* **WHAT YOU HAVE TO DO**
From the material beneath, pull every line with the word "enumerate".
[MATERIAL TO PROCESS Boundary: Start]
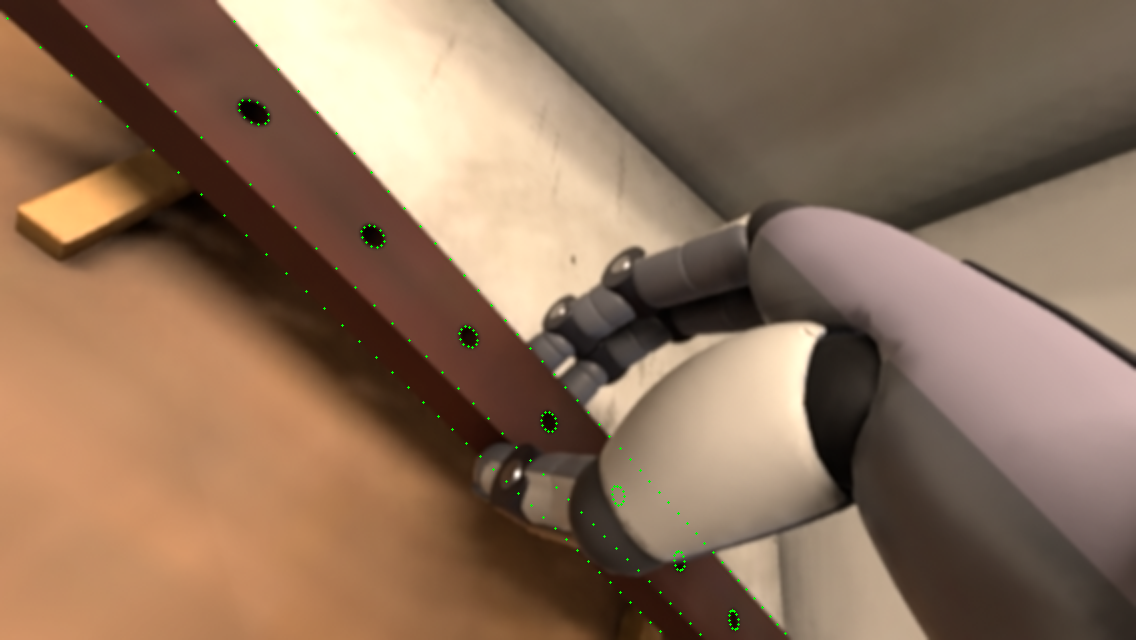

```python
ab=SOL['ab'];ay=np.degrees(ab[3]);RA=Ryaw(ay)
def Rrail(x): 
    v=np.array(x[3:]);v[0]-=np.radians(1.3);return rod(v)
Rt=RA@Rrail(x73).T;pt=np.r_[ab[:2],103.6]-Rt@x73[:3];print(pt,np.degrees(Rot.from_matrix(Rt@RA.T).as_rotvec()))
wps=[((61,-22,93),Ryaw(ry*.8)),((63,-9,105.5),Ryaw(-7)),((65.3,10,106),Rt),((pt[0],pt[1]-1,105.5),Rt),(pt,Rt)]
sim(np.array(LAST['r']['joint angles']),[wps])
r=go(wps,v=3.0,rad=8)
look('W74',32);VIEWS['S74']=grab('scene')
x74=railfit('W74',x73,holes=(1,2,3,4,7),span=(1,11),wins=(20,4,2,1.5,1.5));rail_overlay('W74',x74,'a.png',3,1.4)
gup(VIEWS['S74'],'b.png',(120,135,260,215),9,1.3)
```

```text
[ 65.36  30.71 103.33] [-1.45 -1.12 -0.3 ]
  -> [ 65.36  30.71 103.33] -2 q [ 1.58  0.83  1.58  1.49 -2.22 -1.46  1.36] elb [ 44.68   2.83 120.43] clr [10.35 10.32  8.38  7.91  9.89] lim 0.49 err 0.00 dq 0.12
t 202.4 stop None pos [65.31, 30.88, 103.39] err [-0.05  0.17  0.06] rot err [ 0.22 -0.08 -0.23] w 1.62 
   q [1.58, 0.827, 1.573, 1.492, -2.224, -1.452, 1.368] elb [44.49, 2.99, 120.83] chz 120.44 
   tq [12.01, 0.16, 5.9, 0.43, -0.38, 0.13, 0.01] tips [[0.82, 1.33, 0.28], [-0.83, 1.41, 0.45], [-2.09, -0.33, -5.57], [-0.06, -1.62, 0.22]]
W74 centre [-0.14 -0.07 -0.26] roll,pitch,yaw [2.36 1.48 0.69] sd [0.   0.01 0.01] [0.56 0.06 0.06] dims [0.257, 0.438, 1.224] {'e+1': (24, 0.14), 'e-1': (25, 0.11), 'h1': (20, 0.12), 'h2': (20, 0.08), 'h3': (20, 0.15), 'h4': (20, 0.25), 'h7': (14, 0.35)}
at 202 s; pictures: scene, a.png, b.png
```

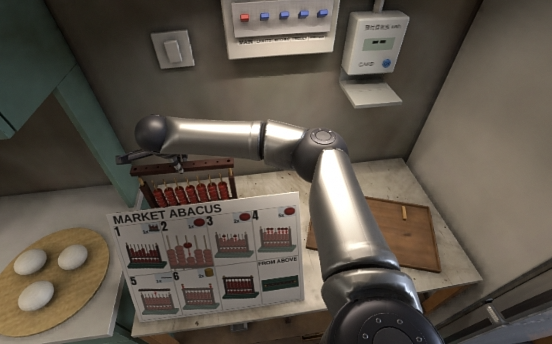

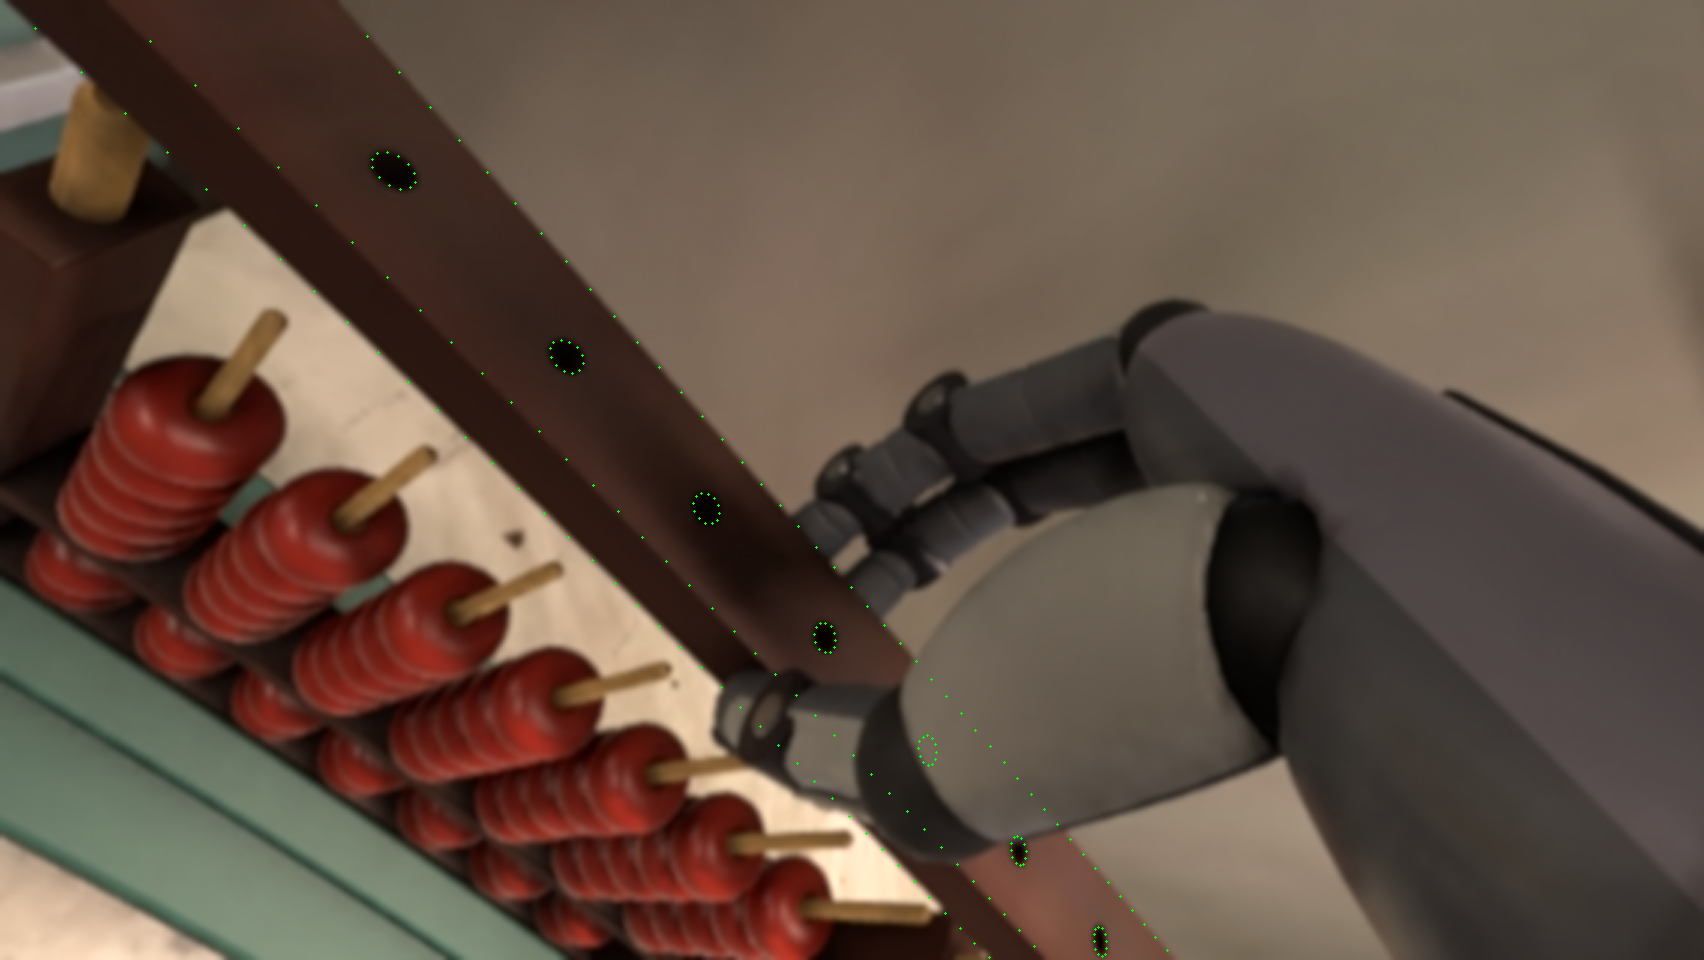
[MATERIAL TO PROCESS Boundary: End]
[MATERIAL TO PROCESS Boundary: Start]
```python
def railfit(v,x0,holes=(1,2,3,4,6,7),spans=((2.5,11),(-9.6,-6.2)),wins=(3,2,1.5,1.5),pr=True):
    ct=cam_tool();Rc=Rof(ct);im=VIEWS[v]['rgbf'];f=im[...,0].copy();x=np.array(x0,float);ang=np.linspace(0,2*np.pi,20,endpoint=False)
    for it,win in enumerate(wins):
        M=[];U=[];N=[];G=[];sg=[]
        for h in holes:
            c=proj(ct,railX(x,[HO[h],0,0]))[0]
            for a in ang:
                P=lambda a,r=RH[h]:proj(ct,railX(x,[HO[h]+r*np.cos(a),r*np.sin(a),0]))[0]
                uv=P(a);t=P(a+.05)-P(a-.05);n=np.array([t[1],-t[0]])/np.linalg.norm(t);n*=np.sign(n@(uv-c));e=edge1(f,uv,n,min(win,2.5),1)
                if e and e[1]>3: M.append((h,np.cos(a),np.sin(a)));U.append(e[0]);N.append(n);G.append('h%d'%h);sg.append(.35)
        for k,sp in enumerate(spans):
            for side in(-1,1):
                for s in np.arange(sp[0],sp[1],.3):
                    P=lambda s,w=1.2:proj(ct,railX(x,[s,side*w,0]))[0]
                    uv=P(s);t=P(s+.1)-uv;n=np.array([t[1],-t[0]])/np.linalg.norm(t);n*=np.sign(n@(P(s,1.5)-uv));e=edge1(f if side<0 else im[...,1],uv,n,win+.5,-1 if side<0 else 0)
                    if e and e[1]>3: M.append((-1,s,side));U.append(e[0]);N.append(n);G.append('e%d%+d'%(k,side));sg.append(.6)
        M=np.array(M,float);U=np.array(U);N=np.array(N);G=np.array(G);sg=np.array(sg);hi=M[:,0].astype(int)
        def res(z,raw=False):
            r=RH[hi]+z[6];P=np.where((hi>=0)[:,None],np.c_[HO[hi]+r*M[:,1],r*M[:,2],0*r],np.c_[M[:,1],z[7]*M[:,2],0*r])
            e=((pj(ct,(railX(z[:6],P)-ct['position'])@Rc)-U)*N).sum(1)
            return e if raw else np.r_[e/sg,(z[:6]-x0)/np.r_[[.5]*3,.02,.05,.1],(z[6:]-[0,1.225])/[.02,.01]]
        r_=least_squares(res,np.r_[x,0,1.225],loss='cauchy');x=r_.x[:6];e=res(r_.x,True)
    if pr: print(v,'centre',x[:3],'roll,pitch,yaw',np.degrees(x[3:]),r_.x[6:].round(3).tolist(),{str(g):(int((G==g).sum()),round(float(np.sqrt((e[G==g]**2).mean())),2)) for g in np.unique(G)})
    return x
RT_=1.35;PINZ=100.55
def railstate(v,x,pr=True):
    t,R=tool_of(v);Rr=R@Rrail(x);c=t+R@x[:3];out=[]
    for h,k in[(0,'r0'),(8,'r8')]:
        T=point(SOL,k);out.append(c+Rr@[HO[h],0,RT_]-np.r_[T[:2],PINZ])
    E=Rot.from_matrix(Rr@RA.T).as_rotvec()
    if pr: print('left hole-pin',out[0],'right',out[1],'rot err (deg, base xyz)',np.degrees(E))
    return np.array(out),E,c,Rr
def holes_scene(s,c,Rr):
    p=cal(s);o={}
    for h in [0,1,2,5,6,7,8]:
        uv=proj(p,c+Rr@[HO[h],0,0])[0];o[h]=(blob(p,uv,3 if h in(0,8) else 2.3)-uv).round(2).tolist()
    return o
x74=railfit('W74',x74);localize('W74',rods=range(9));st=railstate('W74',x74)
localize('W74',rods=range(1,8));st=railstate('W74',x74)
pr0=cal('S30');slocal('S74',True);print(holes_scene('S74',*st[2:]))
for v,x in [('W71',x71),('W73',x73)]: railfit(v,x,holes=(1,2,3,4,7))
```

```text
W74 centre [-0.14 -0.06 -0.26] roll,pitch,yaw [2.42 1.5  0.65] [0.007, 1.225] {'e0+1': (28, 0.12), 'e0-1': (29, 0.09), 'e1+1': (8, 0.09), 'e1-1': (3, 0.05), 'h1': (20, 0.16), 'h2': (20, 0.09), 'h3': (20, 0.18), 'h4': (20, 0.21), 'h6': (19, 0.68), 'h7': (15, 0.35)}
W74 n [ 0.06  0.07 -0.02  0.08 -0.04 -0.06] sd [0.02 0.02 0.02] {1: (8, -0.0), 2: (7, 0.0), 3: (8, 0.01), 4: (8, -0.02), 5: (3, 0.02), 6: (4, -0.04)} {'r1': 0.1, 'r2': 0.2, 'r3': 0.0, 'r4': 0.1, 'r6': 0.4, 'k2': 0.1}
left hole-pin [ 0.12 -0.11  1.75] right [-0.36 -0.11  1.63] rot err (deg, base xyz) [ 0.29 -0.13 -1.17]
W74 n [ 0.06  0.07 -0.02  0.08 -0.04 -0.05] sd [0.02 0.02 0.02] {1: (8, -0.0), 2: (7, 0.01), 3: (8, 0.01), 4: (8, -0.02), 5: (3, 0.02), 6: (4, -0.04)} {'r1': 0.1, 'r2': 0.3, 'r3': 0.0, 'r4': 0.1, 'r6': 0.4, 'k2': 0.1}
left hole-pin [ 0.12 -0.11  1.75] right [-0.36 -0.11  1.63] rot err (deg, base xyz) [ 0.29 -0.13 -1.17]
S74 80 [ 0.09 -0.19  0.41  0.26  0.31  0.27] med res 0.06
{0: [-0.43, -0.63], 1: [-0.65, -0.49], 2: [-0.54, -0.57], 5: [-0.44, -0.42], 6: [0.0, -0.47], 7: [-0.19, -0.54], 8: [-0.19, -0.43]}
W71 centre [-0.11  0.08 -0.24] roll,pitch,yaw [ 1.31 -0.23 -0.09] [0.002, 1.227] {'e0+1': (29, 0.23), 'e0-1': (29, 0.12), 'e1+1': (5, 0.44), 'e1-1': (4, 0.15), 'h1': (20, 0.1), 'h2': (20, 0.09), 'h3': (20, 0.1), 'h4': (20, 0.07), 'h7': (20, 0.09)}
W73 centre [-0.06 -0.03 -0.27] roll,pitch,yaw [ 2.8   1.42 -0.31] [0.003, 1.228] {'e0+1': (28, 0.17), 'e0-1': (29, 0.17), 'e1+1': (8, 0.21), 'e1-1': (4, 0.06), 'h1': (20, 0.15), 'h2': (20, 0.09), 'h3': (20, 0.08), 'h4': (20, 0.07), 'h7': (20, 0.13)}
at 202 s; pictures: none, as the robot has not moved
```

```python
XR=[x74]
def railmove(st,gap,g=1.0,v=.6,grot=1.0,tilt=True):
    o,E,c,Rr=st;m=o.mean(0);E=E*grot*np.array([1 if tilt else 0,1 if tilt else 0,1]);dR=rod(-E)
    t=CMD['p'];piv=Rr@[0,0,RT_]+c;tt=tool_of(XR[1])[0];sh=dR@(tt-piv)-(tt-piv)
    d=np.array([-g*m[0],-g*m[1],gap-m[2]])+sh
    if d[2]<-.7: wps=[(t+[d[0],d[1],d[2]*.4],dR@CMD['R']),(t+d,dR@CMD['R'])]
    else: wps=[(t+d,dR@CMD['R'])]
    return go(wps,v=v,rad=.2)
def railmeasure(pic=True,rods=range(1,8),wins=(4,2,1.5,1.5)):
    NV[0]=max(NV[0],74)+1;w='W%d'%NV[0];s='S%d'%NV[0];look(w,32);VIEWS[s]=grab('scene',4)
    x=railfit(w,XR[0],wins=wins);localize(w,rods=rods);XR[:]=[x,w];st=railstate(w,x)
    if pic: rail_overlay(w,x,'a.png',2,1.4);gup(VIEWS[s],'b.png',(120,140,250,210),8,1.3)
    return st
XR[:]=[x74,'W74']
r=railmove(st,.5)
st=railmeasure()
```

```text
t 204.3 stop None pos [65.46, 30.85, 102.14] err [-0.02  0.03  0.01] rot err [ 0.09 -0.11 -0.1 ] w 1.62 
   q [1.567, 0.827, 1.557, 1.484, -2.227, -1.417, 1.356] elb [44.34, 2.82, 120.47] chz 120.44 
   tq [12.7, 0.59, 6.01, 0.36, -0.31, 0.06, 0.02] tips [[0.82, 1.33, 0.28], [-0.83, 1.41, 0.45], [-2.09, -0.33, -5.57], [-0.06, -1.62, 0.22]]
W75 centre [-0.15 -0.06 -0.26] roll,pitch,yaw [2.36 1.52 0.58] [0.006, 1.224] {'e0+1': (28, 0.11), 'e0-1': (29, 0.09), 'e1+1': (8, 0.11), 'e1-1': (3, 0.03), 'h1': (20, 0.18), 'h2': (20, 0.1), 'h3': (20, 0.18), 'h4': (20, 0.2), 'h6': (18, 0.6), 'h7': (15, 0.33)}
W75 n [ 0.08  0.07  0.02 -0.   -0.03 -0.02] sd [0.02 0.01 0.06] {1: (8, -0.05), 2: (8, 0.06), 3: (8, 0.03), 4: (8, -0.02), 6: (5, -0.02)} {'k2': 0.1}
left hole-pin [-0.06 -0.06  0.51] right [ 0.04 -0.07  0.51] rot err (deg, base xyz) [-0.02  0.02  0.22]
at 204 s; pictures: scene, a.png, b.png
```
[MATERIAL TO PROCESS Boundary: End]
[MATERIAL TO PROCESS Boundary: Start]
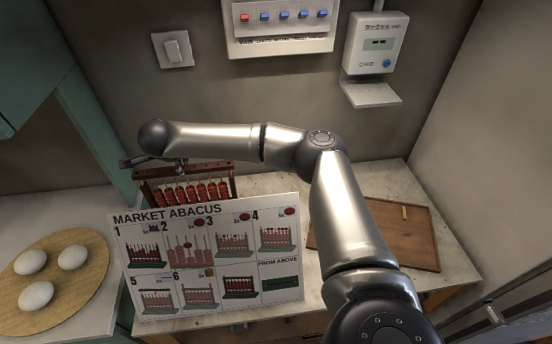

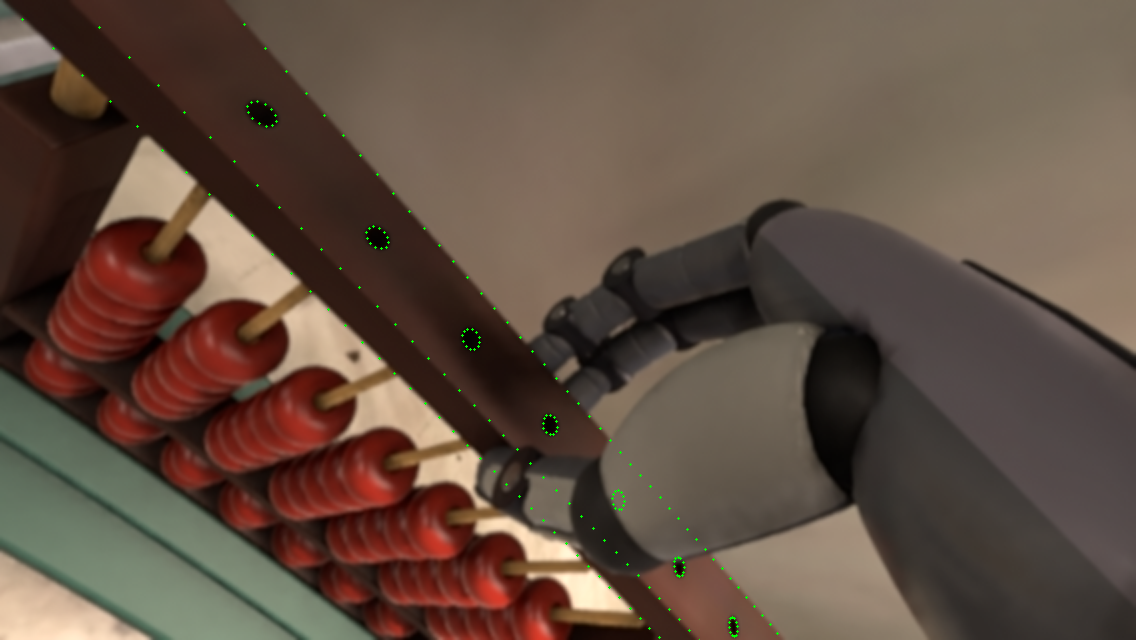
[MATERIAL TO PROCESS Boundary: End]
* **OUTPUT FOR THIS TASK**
    for it,win in enumerate(wins):
        for k,sp in enumerate(spans):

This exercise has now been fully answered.